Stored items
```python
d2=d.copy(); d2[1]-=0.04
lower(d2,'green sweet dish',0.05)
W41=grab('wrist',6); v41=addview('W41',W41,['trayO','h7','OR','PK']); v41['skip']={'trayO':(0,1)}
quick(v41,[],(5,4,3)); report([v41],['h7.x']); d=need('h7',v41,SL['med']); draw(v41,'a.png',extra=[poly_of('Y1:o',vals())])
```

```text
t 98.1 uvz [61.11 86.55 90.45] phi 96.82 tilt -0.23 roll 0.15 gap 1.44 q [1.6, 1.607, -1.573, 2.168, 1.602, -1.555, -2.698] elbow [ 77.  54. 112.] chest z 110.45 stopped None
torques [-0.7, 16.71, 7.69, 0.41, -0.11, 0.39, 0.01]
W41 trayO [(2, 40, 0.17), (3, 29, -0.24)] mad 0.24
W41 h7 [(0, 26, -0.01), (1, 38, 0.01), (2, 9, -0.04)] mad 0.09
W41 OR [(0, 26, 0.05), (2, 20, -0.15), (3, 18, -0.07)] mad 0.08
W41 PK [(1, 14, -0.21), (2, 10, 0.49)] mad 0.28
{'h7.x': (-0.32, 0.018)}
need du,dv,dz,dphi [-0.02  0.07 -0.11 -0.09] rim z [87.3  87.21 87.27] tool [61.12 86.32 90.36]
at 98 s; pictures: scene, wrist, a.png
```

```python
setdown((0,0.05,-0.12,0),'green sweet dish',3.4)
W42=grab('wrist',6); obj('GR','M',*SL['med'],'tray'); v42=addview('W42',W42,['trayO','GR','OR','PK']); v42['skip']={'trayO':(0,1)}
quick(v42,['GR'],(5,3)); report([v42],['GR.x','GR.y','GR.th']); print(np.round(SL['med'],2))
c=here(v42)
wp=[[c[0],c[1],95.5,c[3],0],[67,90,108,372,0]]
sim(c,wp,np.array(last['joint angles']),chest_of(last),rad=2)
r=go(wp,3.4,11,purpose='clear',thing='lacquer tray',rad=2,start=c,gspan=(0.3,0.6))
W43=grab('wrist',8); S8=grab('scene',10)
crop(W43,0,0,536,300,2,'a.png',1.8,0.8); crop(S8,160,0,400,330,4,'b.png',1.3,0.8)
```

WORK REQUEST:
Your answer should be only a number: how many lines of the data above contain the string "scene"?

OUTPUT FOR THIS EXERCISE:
2